Итак, в коридоре стояла гробовая тишина, и только ничего не ведавший об этом Влад Листьев весело острил и легко, красиво, утонченно подтрунивал над симпатичной милой провинциалочкой из Воронежской губернии, которая очень волновалась и от того заметно конфузилась и сбивалась, когда Влад по ходу верчения колёса задавал ей те или другие вопросы.

Слово на табло было достаточно длинным, одиннадцать букв, вопрос явно мудреным, и потому игроки никак не могли нащупать «нужную нить», мазали и, наугад называя не те буквы, огорчались.

Тюкин молчал, но смотрел не на экран телевизора, как зеки, а пристально вглядывался в лица осужденных, проверяя силу своего гипнотического, как он считал, взгляда или «присаживая на гипноз», выражаясь по-арестантски.

Да, в подобных условиях и обстоятельствах и пухленький кролик будет казаться сущим удавом, а потому «гипноз» действительно действовал, и бедные зеки спешно отводили взгляд в сторону либо виновато и приниженно опускали головы вниз, дабы не стать жертвой и козлом отпущения.

Два офицера и два дюжих прапорщика, словно четыре штыка, не шевелясь, стояли за спиной хозяина и ждали его реакции.

Тюкин частенько бил и их, в основном ссыльных взяточников и строптивцев по линии МВД. Он был настоящим князем в колонии и поселке и особо не церемонился ни с офицерами, ни с их интеллигентными, еще не обкатанными как следует женами. Однажды он прямо при заключенных разбил большие красивые и весьма прочные нарды об голову дежурного майора, который вовсю шпилил с осужденными на деньги, а между делом занимался еще и известными «голубыми» шалостями… С тех пор к «потерпевшему» этому накрепко прилипли сразу две клички – Шпилевой и Головатый.

Одним, словом, контингент служащих на «мясокомбинате» был еще тот, и, конечно же, отнюдь не случайно в своё время попал сюда и Тюкин…

Игра не по правилам не устраивала «барина» ни в коем случае, и он постоянно требовал от подчиненных только игры на себя.

Секунды тем временем бежали за секундами, развязка в бараке вот-вот должна была наступить, ее-то все и ждали.

– Ну сто, суцски?.. – наконец гаркнул и одновременно как бы прошипел Тюкин, в очередной раз обводя всех присутствующих тяжелым, немигающим взглядом.
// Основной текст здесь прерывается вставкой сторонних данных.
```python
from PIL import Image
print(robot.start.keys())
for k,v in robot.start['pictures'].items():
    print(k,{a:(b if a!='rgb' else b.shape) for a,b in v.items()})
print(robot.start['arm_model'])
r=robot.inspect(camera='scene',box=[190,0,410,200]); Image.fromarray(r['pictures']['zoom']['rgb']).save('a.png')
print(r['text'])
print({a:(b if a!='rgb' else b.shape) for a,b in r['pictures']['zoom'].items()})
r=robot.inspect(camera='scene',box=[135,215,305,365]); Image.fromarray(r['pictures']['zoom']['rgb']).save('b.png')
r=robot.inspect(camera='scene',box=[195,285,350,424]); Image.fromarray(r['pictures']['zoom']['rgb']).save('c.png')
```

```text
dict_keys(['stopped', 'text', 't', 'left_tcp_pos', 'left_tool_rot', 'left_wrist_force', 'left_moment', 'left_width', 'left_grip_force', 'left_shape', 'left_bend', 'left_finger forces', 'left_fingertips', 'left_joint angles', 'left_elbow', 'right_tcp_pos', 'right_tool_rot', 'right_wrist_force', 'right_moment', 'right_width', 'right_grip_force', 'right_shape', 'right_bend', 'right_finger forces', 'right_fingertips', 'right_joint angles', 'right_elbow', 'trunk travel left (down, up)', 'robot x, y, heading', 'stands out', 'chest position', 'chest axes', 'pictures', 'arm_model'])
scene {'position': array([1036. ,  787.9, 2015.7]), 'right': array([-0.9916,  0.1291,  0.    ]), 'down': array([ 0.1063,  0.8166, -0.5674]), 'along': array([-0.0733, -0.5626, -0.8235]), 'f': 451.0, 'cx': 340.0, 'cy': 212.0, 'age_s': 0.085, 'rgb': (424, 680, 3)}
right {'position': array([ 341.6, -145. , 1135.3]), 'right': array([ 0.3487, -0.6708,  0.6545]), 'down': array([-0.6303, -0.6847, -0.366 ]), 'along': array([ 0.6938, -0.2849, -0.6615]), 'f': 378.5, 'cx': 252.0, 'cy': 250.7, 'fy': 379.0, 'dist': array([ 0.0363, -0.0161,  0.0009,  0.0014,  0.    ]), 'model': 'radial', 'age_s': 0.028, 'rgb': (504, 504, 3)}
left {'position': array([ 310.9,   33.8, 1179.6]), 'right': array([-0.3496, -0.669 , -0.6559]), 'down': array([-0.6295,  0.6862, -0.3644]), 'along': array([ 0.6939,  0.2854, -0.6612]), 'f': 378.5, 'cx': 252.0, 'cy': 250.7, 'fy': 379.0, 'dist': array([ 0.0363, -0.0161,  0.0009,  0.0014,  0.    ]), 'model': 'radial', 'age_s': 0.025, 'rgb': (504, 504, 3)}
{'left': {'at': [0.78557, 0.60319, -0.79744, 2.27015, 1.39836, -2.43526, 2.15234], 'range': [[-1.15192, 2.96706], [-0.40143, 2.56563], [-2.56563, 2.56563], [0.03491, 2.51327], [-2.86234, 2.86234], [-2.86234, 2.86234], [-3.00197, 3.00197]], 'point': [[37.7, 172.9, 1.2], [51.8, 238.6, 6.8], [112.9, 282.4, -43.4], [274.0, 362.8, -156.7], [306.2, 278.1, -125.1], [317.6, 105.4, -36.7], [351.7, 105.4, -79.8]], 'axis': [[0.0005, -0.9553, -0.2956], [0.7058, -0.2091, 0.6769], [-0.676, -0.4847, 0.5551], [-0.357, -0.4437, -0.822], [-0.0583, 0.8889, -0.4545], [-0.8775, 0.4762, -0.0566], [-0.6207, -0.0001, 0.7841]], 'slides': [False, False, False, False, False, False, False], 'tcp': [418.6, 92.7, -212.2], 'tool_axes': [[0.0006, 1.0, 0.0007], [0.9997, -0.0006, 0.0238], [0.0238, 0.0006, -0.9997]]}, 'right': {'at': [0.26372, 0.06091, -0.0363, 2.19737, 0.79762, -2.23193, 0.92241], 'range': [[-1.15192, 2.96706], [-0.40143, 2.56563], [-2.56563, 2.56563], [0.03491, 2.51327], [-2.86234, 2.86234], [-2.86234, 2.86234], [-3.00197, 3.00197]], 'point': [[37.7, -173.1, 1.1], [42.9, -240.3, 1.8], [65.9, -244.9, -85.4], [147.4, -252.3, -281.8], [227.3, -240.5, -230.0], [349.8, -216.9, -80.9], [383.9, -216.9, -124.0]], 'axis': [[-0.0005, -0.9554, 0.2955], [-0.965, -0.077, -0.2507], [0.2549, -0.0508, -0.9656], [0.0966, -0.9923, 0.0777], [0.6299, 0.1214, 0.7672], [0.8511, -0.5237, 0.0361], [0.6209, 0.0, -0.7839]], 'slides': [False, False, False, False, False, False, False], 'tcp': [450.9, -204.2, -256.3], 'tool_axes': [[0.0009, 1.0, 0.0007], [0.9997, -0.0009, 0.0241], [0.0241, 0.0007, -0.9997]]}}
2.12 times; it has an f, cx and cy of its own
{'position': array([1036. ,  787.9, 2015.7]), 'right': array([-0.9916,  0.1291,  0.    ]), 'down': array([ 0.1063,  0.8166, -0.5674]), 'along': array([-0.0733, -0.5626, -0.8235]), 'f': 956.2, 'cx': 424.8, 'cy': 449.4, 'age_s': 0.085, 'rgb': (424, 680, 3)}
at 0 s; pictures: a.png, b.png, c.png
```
Он плохо выговаривал шипящие и букву «р» и потому изрядно шепелявил и «сикал» не по возрасту.

Я невольно открыл здесь тайну… и, возможно, многие из тех, кто прошел в оные годы через «мясокомбинат» и сейчас читает эти строки, наверняка узнают и вспомнят «бравого» начальника по кличке Сучка, а заодно, глядишь, припомнят и лагерного поэта-писаку Пашку, который слал целые поэмы в Верховный Совет, получал телеграммы от Шолохова и просил прислать бандероль с куревом у самого Леонида Ильича…

– Телевизол, понимаесь, смотлите, да?! Лабота, го-волите, тяжелая? – с сарказмом процедил он, не ожидая ответа. – Ну-ну… Холосо… Смотлите, сволочи, смотлите, посмотлим и мы завтла на нолмы, посмот-лим… – Тонкие, почти женские, его чувашские или мордвинские губы тронула едва заметная, но знакомая всем ядовитая усмешка. – Посмотлим!.. – еще раз напомнил он, намекая на то, что дарует всем эту милость далеко не просто так и не только по настроению, но и в обмен на… Намекая на то, что расплата за плохую встречу хозяина так и так последует неизбежно.

Сучка часто учил молодых офицеров, как именно следует придираться даже к самым примерным и безмолвным зекам в назидание другим. Он сравнивал преступника с телеграфным столбом и на полном серьезе говорил молодому: «Пличин, конесно, нет, но висят пловода… Висят! Пятнадсать суток, понимаесь».

Да, тот, кто однажды прошел школу Тюкина, мог смело идти в легионеры и претендовать на место под солнцем даже среди белых медведей! Вся жизнь лагеря походила на какой-то длинный кошмарный анекдот, с той лишь разницей, что над анекдотом смеются, а лагерь стонал и точно знал, что завтра всё повторится.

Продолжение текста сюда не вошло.